Cellular Seduction

Illustration for TIME by Yuko Shimizu

Most of us go through life without thinking much about our mitochondria — the small power producers within our cells. We remember them, if at all, as blobs in cell diagrams from biology class. But, by controlling cell differentiation, movement, death and growth, they are crucial to keeping us alive. And in the surreal, over-the-top and often unintentionally humorous biomedical horror Parasite Eve, Japanese novelist Hideaki Sena depicts them as sentient beings — so indignant over our indifference that they want to wipe us out and take over the world. Of course the notion is far-fetched, but the endosymbiotic theory of mitochondria, which posits that the organelles evolved from ancient bacteria, provides Sena's gruesome fantasy with a veneer of plausibility. Given the chance, he suggests, they might want to become their own organisms again and knock off their human hosts while they're at it.

A new English-language paperback edition of Parasite Eve comes just in time for summer getaway reading. The editors at Vertical Press haven't weeded out the slew of mistranslations from the original hardcover English edition. But some of these botched phrases — including real puzzlers like "the unreality of a shimmer at the bottom of a cascade of sunlight" and "pessimism encountered the warmth lingering in his hands from the night before in subtle billows of conflict" — inadvertently achieve a kind of prose poetry reminiscent of the great Dada-influenced poet Chuya Nakahara. Grumbling about their incomprehensibility just keeps you from enjoying their unwitting beauty.

The book tells the story of a genetic scientist named Toshiaki Nagashima, who works in a university lab. He and his wife Kiyomi share a breakfast of fried eggs, salted salmon and miso soup with tofu one morning before he heads off to work. Later that day he gets a call informing him that Kiyomi's car has mysteriously veered off the road and crashed into a telephone pole, and that she is now brain dead. From here the story unfolds backward, and clues reveal that something sinister took an interest in Kiyomi and Toshiaki long ago. We learn that Kiyomi attended a lecture on mitochondria as a university student and became bizarrely agitated when images of the organelles were shown ("too enraptured to notice that she was panting like a dog"). She was a girl "whose heart thrilled to mitochondria," but never guessed why this was so. That was probably for the best, since poor Kiyomi turns out to be an unwitting host to a colony of mitochondria plotting away inside her, desperate to break free, propagate and put unappreciative humans in their place.

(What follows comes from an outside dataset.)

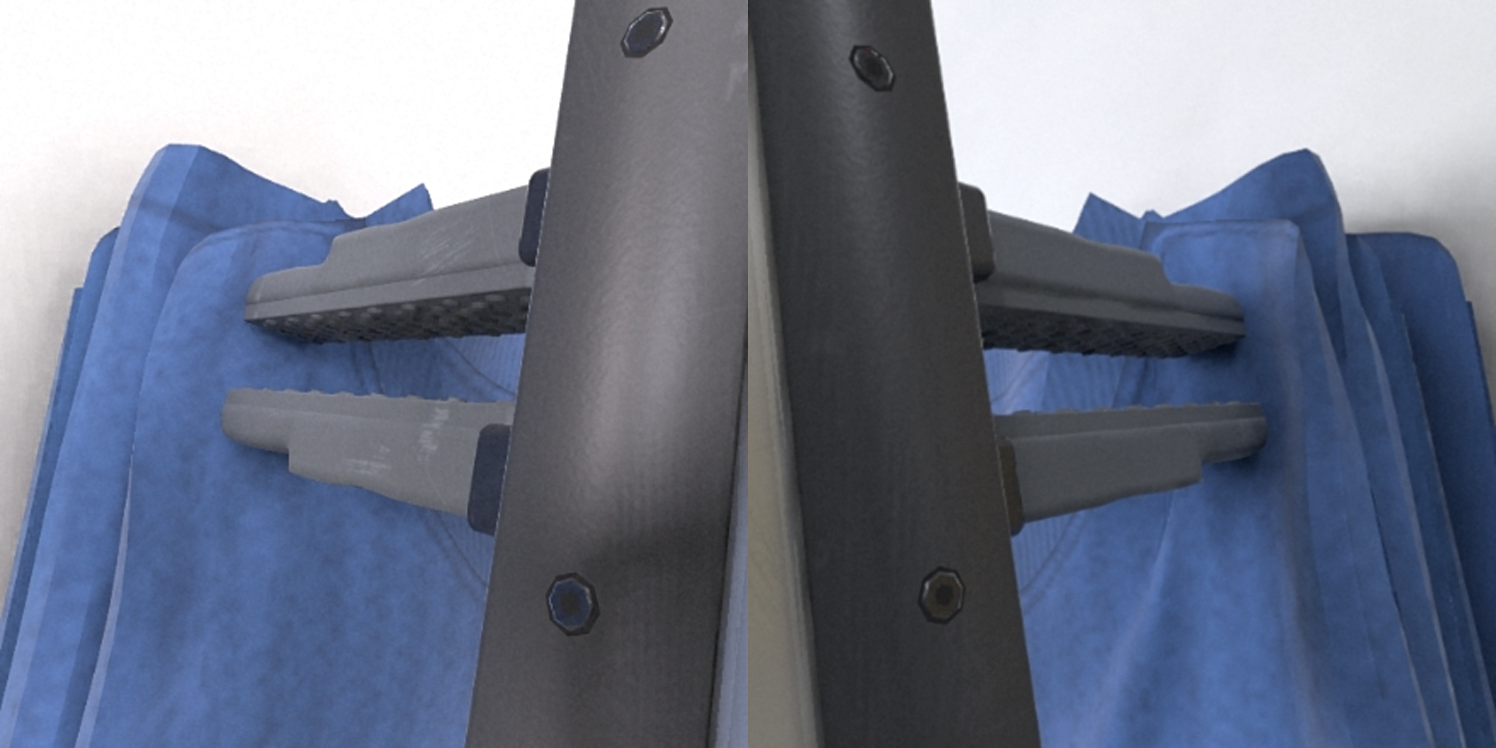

Toshiaki is also central to their plans. When he tells Kiyomi that his article on mitochondria has been accepted by Nature, the mitochondria speak through her: "I knew you were the one I've been looking for." After Kiyomi dies, the grief-stricken Toshiaki hits on the creepy plan to keep a bit of her alive by culturing her liver cells. His obsessive love of his wife and his science blind him to the strangeness of what he's doing. But the mitochondria see a perfect opportunity and rejoice. They will harness his expertise in biotechnology to conquer the world — and they aren't scrupulous about how they try to do so. The second half of the novel oozes with enough violence and sexual perversity to make Caligula blush.

Sena was a pharmacology Ph.D. student at Tohoku University in the northern Japanese city of Sendai when he wrote Parasite Eve, his first published novel and the recipient of the first Japan Horror Novel Prize. The book was partly inspired by mitochondria research he was pursuing at the time. He also felt encouraged by the way in which the public's imagination had been gripped by the "African Eve" hypothesis (which argues that we are descended from an ancient African woman whose mitochondrial DNA we all share).

Parasite Eve was first published in Japanese in 1995, and together with Koji Suzuki's Ring helped to launch a new wave of Japanese horror — both novels were made into movies. Director Hideo Nakata's adaptation of Ring enjoyed more domestic success than the Fuji TV-produced Parasite Eve, but Sena's story reached a broader audience outside Japan through a Sony PlayStation video-game adaptation that shifted the tale to New York City and ratcheted up the gore — most fantastically in the mass spontaneous combustion of an opera audience at Carnegie Hall. There are also two Japanese manga versions of the story, one based on the original plot of the novel and another on the video-game adaptation. Talk about successful propagation.